The research was led by researchers from the University of California – Riverside.
Previous studies have shown that the buildup of carbon monoxide can be life-threatening.
In the current study, the team built computer models of chemistry in the biosphere and atmosphere in exoplanets.
They found two scenarios in which carbon monoxide could accumulate in the atmospheres when there could be life on the plants.
One scenario showed the ancient version of inhabited Earth.
In the model, the oceans were already high in microbial life, but the atmosphere contained little oxygen and the carbon monoxide level was very high.

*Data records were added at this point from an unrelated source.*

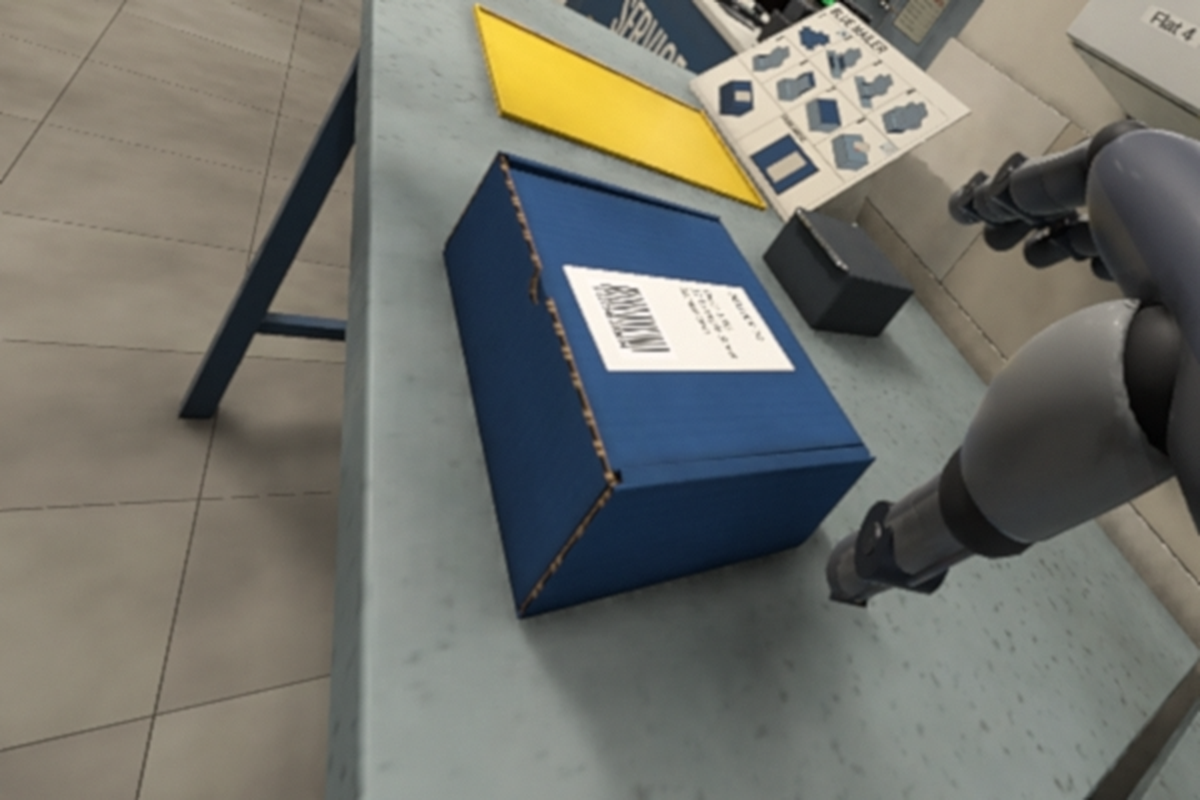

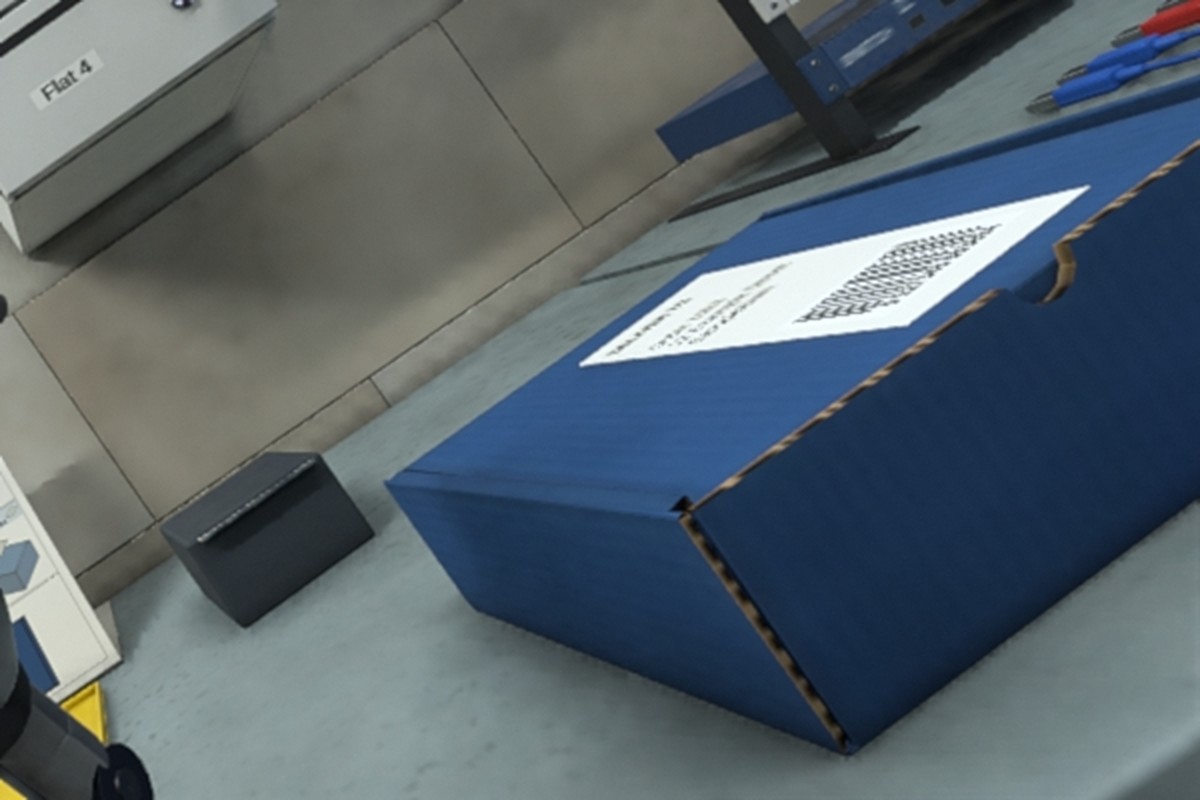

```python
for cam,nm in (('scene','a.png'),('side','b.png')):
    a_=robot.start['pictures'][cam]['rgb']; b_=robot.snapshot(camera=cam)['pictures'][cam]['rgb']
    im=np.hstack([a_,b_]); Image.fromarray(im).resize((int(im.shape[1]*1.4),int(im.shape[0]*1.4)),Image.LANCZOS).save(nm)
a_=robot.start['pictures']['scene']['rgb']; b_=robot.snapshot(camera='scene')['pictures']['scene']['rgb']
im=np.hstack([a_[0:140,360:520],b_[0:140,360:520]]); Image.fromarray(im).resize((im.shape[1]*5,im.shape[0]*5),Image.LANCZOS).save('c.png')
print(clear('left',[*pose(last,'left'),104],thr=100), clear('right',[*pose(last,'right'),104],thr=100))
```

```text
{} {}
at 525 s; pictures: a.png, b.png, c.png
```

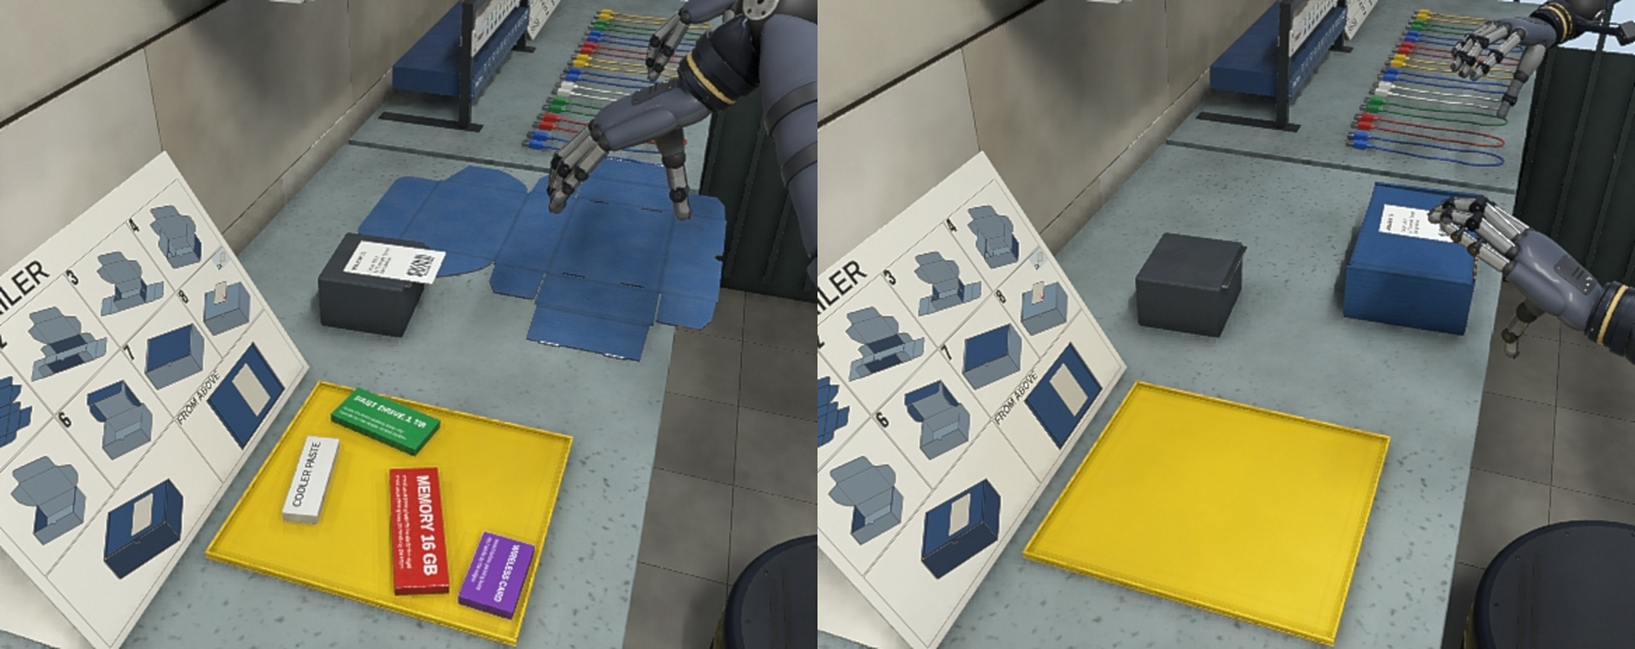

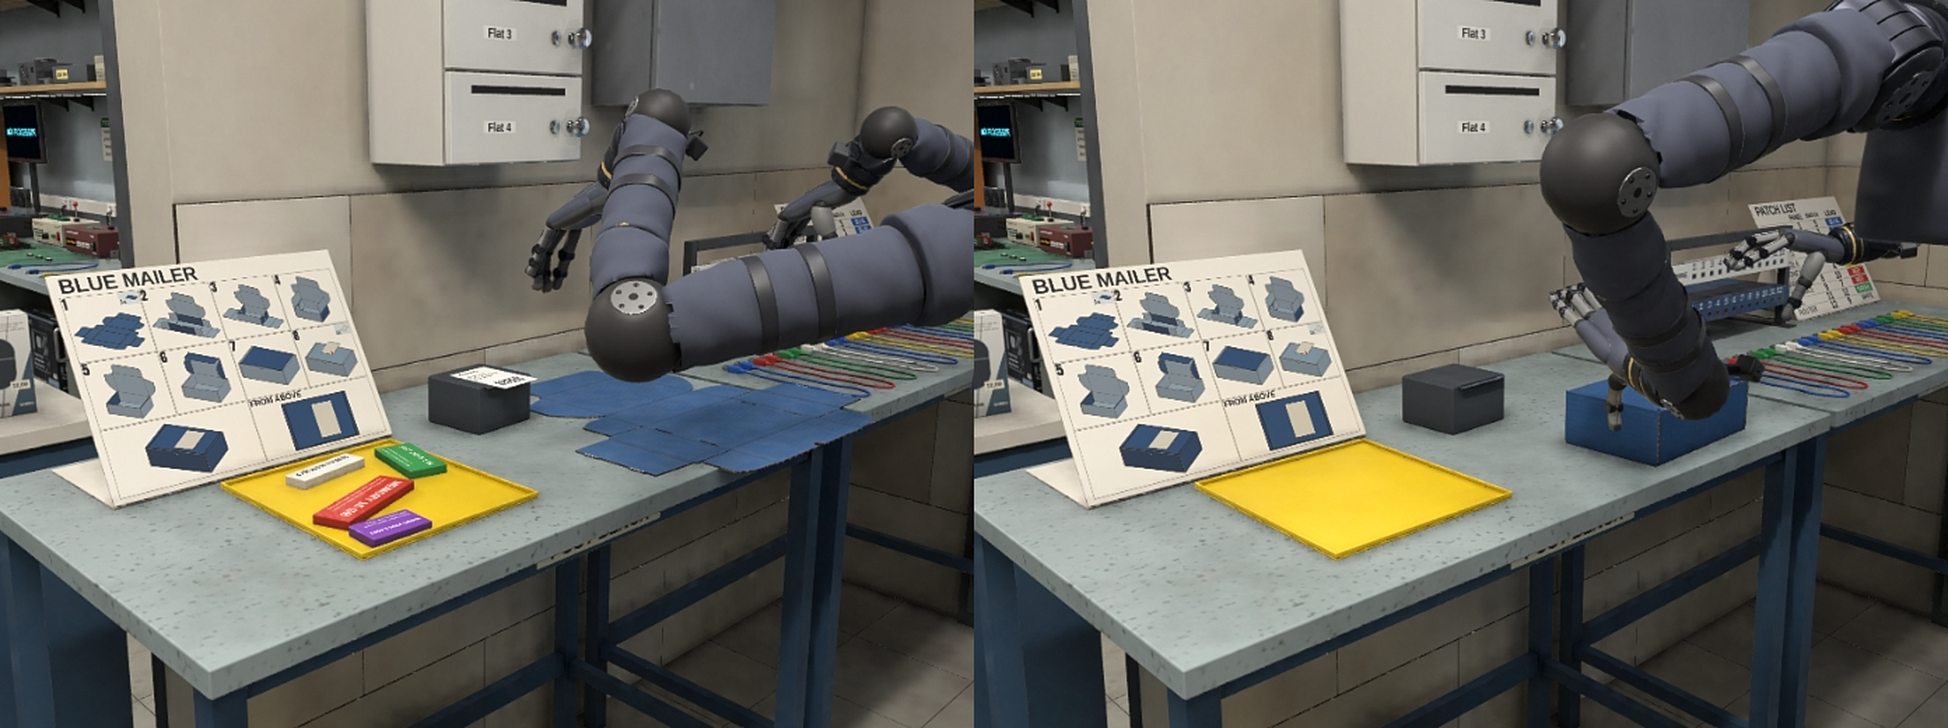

This model suggests that the Earth’s past can be used as a guide in the search for life elsewhere in the universe.
The second scenario showed that a planet around red dwarf stars far away from the Sun. If such a planet is inhabited and rich in oxygen, the carbon monoxide levels will be very high.
The researchers suggest that when the James Webb Space Telescope is launch in 2021, it may help explore such planets.
The study finding may help prepare for future missions that search for the inhabited world in other places of the universe.
This is the first study focusing on carbon monoxide on Earth-like exoplanets in a systematic way.
The lead author of the study is Edward Schwieterman, a NASA Postdoctoral Program fellow in UCR’s Department of Earth Sciences.
The study is published in The Astrophysical Journal.